Se durante a pandemia a microbiologista Natalia Pasternak se destacou na defesa da ciência contra o negacionismo do governo federal comandado por Jair Bolsonaro (PL), a mesma pesquisadora agora se vê às voltas em uma polêmica com parte de seus próprios pares, após publicar o livro Que Bobagem! Pseudociências e Outros Absurdos que Não Merecem Ser Levados a Sério (Contexto, 2023, 400 p.), em coautoria com o jornalista Carlos Orsi.

O mundo científico é, por essência, um meio muito vaidoso. Com o advento da internet e das redes sociais, o que era uma opinião que causaria certos melindres – como aliás ocorria na era pré-digital, mas de modo mais circunscrito – passa a ser motivo de ofensas e linchamento social em escala. O risco de cancelamento é alto.

Em uma entrevista para o canal Meteoro Brasil, no YouTube, Pasternak diz que “pseudociência é tudo aquilo que quer se aproveitar da credibilidade da ciência, usando linguagem científica, querendo parecer ciência, mas sem se submeter a seu crivo”. Não está errada no conceito. O problema vem com o que inclui no pacote: homeopatia, acupuntura e psicanálise, entre outras. Não demorou, claro, para que as críticas viessem.

“Duas coisas chamam a atenção no referido livro: o nível de violência dos ataques da autora e as falhas científicas e acentuado desconhecimento da mesma sobre a matéria a que se propôs debater e depreciar. Nenhuma delas combinam com uma postura científica”, diz o psicanalista Guilherme Magnoler Guedes de Azevedo, que apontou, em um artigo, vários pontos do texto da autora que, segundo ele, sofrem “de carência de fundamento científico”.
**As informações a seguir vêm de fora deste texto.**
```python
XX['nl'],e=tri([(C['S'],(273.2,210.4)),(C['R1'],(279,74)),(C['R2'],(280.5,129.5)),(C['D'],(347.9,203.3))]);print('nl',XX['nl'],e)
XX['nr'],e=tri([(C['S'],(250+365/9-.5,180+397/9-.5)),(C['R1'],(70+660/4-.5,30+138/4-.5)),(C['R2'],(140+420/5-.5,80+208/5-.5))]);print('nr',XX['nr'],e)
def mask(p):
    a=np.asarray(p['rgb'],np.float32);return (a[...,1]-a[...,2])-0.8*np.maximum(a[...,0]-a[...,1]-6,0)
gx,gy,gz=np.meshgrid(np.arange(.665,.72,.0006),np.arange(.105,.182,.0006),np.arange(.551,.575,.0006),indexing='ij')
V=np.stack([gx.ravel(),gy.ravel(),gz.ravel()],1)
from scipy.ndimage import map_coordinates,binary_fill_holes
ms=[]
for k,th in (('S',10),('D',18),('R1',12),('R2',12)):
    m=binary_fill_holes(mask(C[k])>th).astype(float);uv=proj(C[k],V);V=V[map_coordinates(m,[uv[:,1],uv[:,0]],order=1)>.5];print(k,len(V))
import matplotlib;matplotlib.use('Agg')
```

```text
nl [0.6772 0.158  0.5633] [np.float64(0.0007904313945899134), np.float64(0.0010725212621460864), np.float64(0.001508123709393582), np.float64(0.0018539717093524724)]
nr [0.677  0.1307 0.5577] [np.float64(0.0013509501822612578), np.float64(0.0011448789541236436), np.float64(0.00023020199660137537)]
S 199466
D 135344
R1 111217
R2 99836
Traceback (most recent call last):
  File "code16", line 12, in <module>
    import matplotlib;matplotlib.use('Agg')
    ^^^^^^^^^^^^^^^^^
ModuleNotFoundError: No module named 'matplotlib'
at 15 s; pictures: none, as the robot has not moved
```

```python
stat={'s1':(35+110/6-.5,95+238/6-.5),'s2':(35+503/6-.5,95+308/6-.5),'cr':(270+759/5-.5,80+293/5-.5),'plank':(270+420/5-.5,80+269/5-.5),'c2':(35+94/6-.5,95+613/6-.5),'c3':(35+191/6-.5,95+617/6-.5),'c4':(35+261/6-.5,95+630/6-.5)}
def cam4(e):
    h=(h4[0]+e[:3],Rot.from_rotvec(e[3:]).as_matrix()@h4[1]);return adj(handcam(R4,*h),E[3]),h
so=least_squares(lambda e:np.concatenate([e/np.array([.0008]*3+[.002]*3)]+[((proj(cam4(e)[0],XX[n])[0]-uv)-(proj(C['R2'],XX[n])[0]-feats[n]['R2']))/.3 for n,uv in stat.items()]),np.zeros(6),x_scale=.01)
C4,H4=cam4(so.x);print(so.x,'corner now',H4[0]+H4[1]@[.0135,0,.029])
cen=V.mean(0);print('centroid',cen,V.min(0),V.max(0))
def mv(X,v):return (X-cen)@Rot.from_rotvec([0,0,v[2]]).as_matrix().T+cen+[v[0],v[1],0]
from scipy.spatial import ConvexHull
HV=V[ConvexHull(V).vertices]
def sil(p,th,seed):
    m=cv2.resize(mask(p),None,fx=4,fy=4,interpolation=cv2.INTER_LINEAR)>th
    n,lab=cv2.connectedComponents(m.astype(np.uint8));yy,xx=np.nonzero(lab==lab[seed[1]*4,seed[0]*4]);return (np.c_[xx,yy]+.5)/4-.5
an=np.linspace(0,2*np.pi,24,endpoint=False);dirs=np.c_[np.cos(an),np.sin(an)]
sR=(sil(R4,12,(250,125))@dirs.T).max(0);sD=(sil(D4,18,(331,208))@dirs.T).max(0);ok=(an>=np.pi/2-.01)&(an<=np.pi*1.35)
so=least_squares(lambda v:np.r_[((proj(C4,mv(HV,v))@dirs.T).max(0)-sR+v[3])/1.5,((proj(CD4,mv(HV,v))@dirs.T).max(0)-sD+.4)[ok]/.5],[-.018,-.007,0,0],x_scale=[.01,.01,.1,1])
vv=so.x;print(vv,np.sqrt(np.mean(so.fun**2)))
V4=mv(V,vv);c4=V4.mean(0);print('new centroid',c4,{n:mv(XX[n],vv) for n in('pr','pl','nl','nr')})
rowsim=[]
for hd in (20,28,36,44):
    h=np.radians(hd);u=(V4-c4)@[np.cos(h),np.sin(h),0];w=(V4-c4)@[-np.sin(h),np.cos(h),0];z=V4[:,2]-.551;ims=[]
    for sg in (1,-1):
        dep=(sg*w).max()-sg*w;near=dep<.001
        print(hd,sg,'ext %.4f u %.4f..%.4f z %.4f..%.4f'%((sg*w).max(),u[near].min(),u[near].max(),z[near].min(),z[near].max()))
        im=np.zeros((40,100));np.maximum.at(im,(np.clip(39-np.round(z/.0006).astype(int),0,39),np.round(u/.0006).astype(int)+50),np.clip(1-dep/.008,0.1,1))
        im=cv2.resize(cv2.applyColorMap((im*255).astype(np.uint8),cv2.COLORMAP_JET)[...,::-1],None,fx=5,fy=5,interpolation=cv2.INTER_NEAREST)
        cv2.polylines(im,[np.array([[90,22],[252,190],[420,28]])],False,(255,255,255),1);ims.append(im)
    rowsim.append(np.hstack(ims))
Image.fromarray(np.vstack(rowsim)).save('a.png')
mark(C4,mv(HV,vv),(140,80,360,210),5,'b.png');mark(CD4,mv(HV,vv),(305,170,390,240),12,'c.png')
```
Em entrevista à TV Cultura há um ano, Natalia Pasternak afirmou que a homepatia funciona da mesma forma que um placebo e que, mais do que isso, existem problemas éticos na condução dos estudos científicos positivos à ela. E sobre a terapia homeopática ser oferecida pelo SUS? “É um erro, um desperdício de recursos públicos. Induz as pessoas a procurar um tratamento que não funciona e isso pode atrasar o diagnóstico de doenças graves”, afirmou.

Sobre a acupuntura, a microbiologista publicou há alguns anos um artigo no qual volta na história da China – onde a prática teria se iniciado – para registrar que as agulhadas eram pontos por onde seriam liberados os demônios e, então, a pessoa adoentada recuperaria a saúde.

Natalia Pasternak é presidente do Instituto Questão de Ciência (IQC), fundado por ela mesmo, e é a primeira pessoa da comunidade científica brasileira a participar do Comitê para a Investigação Cética, criado para refutar alegações paranormais e pseudocientíficas. O que, na verdade, serve para estabelecer um ponto de vista cético contra todos os outros tipos de saberes, os quais não necessariamente são ciência do ponto de vista ocidental. Na prática, vão para o embate contra o que consideram “pseudociências”, como ela e Orsi fazem no livro.

Relatos não faltam de pessoas que foram curadas ou tiveram seus traumas – físicos, psíquicos e psicológicos – aliviados por conta de acupuntura, homeopatia e psicanálise. Ironicamente, a ciência não é uma coisa exata, justamente por não ser hermética: o que hoje não se sabe, amanhã poderá se conhecer.

Mas, indo além, para que serve a polêmica de Pasternak sobre essas áreas, além de vender livros? Por exemplo, o fato de a psicanálise não se encaixar nos métodos científicos tradicionais não a inutiliza: apenas marca um território que talvez nem lhe seja necessário. Pessoas “analisadas”, se melhoram na condução da própria vida, devem isso a um tipo de placebo? É algo bem questionável.

Shakespeare, um gênio que nunca foi cientista, há muitos séculos escreveu que entre o céu e a terra existem mais coisas que nossa vã filosofia possa imaginar. O mesmo vale para a ciência.